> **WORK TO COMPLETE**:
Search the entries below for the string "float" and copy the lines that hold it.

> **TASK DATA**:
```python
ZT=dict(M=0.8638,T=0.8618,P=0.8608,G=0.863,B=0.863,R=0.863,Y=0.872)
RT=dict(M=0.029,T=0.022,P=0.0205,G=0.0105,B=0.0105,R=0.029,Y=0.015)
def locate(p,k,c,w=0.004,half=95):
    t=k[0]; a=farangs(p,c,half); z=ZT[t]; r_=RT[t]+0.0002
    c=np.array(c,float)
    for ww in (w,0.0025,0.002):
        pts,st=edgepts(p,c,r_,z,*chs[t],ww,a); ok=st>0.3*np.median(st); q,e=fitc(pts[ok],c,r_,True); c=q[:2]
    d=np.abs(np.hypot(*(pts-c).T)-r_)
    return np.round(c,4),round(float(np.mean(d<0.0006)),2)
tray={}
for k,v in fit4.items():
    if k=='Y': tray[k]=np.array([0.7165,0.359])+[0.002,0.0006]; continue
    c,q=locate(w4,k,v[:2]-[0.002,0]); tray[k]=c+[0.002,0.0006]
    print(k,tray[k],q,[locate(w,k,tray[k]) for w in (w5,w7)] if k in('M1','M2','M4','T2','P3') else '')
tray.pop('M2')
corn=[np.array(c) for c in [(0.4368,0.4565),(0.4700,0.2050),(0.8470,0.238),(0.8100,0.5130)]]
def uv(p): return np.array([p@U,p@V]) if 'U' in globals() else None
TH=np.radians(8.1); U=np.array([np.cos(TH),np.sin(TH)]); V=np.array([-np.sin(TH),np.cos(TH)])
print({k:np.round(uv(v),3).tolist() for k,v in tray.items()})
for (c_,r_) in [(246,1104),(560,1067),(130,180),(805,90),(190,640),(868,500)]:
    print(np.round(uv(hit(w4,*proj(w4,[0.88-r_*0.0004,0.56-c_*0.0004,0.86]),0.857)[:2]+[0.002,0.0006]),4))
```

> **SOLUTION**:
    c=np.array(c,float)
    return np.round(c,4),round(float(np.mean(d<0.0006)),2)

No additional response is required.